Kaguya menghela napas, sedangkan Tenji bergeming, memperhatikan apa yang akan terjadi setelahnya. Tenji sudah mengetahui apa yang terjadi kemarin dari istrinya dan mereka berdua pun sudah mendiskusikan hal ini dan memutuskan sesuatu untuk masa depan sang putra.
"Ibu juga minta maaf karena hilang kontrol kemarin. Bahkan ibu sampai menamparmu dan Hinata." Akhirnya kata-kata sakral itu keluar dari mulut Kaguya.
Toneri mengerjap, apa ia tidak salah dengar? Namun jika dipikir ulang memang benar, sang ibu meminta maaf pada dirinya. "Aku sudah memaafkan ibu, aku juga yakin Hinata juga begitu."
"Dia gadis yang baik."
"Ibu benar. Dia sangat baik, dia orang pertama yang mengulurkan tangan ketika aku kesulitan di hari pertama aku masuk sekolah."
"Ternyata kau jatuh cinta pada pandangan pertama hem?" Toneri tersipu malu, ia memukul pelan mulutnya yang tak bisa di rem karena sudah terlalu terbawa suasana.
"Ibu setuju jika kau bersamanya."
"Dia sudah menolakku. Dia menyukai pria lain," ujarnya sendu. Dan Kaguya hanya dapat menatap prihatin kepada anaknya.
"Sudah?" Ucap Tenji yang mulai jenuh dengan pembicaraan yang melenceng dari tujuan awalnya.
"Maaf," ujar Kaguya.
"Kalau begitu, aku yang akan memulainya." Toneri semakin cemas memikirkan apa yang ayahnya akan lakukan terhadapnya.
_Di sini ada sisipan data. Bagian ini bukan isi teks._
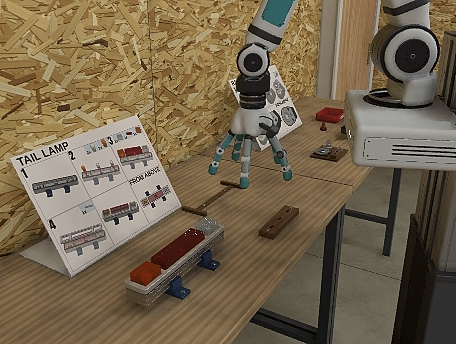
"Ayah minta maaf karena telah menekanmu selama ini." Tenji menatap penuh kepada Toneri yang terlihat kaget. "Kau tahu 'kan bagaimana persaingan di keluarga kita? Kakekmu akan pensiun, beliau sedang membuat surat wasiat untuk keturunannya dan bukan rahasia umum jika saham perusahaan terbesar akan diberikan kepada orang yang layak dan mumpuni disegala bidang."
"Namun, setelah mendengar jika kau tertekan dengan sikap kami, hati ayah merasa hancur. Ayah pikir selama ini kau diam tanda tidak keberatan. Namun, malah sebaliknya. Ayah ingin kau hidup bahagia dengan caramu, tapi tentu ada konsekuensinya."
"Aku mengerti ayah. Aku akan sukses dengan caraku sendiri, bukan dari harta warisan kakek. Kakek masih hidup, apa tidak kejam kita sebagai anak cucunya memikirkan harta warisan yang akan beliau tinggalkan?"
Tenji dan Kaguya tersenyum bangga, seharusnya dari awal mereka memang memikirkan kebahagiaan sang anak. Bukan sibuk memforsir anak mereka agar mendapat harta warisan yang melimpah.
KAMU SEDANG MEMBACA
Likes ✔
FanfictionGara-gara sebuah boom 'like' yang Naruto lakukan, dia semakin dekat dengan seorang gadis. Semakin lama berinteraksi dengan gadis online-nya semakin dalam pula rasa yang ia miliki. Naruto jatuh cinta pada teman online-nya tanpa tahu rupa gadis terseb...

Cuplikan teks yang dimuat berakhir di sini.